Con la segunda catarata, en el ojo izquierdo, tuvo que dejar también el taller de carpintería, a riesgo de confundir sobre la sierra eléctrica el dedo arrugado con una parte de un perchero. Y el camino irreversible hacia el auto knock out comenzó una tarde de 1997, cuando lo vimos subir las escaleras del anexo de la 26 para contarle a Pp que en la tienda lo habían desechado. A partir de ahí, lo único que quedó fue la espiral de pijama y resignación que culminó con su última obra de microingeniería: una serie de corbatas anudadas de las que se colgó el 26 de julio de 1999. Esa fue también la última vez que estuvo rojo.


XI
Vargas. El Loco Vargas. El día del funeral, Pp me lo volvió a presentar, y me dijo que había sido el único amigo de Febres.
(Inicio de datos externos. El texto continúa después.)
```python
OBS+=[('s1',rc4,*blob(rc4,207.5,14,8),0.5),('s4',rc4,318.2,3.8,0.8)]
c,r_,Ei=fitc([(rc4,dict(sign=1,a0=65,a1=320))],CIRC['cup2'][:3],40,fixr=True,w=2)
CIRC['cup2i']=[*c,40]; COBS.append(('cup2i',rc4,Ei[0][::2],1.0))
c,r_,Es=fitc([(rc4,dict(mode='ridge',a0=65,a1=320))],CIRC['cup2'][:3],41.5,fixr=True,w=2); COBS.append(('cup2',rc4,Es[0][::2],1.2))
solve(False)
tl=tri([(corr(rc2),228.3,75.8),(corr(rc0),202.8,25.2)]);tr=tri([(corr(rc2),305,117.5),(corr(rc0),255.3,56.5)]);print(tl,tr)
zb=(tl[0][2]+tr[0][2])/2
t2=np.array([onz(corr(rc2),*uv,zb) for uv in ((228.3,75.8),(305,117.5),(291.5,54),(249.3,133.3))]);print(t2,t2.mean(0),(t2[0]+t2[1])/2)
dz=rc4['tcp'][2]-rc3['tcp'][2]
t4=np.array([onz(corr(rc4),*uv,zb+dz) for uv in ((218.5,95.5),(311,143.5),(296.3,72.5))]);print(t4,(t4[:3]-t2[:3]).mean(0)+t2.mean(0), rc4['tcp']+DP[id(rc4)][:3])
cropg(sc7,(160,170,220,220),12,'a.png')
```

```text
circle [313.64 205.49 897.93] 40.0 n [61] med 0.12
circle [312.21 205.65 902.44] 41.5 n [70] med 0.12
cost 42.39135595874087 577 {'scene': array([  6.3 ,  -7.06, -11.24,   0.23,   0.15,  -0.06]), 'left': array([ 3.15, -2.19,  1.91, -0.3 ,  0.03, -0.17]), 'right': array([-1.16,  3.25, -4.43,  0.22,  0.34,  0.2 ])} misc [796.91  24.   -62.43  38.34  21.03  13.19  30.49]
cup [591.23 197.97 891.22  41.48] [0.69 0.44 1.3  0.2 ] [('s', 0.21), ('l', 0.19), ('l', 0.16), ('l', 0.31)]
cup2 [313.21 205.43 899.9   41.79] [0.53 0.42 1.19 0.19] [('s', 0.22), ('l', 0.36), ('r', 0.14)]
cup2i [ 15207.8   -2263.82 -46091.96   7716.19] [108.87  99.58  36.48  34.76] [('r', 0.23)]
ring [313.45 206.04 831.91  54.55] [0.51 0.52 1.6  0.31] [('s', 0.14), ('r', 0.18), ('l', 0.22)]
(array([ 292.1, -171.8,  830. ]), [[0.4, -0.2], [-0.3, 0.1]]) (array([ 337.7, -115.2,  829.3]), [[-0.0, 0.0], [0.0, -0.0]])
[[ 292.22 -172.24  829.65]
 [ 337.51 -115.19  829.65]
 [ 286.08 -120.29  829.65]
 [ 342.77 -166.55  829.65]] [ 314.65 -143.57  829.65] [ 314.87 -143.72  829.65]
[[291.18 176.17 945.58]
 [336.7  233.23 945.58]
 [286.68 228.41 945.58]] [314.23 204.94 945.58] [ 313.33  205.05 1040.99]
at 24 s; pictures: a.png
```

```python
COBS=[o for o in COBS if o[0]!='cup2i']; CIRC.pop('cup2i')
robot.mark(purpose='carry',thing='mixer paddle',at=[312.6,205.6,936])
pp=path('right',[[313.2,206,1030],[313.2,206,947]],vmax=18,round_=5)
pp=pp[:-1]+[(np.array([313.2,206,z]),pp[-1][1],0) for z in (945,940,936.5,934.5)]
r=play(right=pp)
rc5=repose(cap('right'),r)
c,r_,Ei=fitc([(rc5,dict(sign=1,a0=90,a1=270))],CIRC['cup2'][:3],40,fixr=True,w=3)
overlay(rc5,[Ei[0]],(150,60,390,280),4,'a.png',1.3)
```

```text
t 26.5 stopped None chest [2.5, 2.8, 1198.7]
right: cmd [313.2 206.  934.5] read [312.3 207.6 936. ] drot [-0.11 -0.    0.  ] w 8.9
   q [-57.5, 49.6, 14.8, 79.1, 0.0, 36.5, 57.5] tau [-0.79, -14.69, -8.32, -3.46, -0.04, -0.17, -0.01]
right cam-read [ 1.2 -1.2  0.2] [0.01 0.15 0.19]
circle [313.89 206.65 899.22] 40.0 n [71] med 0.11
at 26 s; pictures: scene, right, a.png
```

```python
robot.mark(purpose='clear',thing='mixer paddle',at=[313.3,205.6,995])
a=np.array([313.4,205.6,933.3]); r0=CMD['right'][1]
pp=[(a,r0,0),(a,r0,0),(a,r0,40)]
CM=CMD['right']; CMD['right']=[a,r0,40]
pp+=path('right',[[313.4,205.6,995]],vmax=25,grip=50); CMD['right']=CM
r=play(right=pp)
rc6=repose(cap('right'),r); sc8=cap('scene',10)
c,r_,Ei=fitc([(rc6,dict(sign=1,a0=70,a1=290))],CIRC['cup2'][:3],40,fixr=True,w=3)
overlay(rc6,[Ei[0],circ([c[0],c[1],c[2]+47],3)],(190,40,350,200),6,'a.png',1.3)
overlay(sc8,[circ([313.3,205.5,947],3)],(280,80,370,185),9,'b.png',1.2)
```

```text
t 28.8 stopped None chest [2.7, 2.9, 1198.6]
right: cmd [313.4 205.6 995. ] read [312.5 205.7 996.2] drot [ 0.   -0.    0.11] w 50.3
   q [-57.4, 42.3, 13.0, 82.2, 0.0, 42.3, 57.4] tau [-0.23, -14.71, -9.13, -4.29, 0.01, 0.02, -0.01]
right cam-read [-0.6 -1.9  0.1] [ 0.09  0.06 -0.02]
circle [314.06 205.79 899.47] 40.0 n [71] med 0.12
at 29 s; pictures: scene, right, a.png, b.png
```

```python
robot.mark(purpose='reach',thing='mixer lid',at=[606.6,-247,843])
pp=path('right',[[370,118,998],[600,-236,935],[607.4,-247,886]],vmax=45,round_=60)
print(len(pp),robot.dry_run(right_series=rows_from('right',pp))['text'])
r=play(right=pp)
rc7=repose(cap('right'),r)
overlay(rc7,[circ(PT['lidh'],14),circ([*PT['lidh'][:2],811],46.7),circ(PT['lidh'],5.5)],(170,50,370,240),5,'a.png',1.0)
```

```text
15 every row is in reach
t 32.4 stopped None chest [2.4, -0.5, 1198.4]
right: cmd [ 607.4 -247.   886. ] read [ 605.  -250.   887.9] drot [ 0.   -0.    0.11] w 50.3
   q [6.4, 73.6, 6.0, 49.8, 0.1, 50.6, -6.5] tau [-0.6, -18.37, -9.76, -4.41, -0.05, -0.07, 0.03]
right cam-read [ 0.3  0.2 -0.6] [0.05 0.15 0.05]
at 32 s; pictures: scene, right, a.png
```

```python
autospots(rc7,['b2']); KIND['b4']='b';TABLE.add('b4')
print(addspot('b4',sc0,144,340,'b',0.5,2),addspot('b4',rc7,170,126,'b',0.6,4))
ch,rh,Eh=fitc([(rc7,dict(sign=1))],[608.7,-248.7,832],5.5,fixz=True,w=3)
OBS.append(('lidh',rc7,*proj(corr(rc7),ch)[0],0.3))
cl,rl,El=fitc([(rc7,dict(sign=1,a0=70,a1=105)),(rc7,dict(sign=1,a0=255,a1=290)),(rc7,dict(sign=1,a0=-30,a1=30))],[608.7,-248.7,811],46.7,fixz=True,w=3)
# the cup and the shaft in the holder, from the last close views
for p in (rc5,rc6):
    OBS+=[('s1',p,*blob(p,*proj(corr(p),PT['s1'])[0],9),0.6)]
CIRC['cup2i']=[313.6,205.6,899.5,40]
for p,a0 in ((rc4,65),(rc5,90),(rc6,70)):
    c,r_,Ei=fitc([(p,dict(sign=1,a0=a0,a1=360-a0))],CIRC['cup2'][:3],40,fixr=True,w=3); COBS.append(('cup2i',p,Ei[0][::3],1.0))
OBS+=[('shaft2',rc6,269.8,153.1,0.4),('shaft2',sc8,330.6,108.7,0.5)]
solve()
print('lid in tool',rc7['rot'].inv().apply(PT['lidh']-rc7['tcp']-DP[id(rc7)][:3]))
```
Yo lo había visto unos tres o cuatro años antes, en el anexo de la 26. Todas las herramientas y máquinas del taller estaban dispuestas a lo largo del departamento. Vargas había llegado a buscarlas para rematarlas en el puesto que tenía en el Mercado de los Corotos. Pp, Lalá y yo estábamos junto a Febres, espectadores del sacrificio. Había también ahí un silencio de velorio.
Ahora Vargas sonreía, orgulloso, al escuchar la presentación de Pp. Yo siempre era el que lo llevaba a la casa, contó.
Un día, a las seis de la mañana, Vargas camina con Febres en los hombros por la avenida Lecuna. Desde unos andamios, unos obreros en una construcción les silban, gritan, dicen ay papá. Vargas deja con cuidado a Febres sobre la acera, se arremanga y les grita: ven pues, ven a decírmelo aquí. Los obreros se callan, Vargas vuelve a levantar a Febres, y cuando ha caminado dos metros escucha otra vez los gritos y silbidos. Entonces Febres otra vez al suelo, mangas arriba, silencio. La acción repetida, como en el chiste del borracho sacrílego. Y termina con nosotros tres, como querría Febres, un poco rojos de la risa.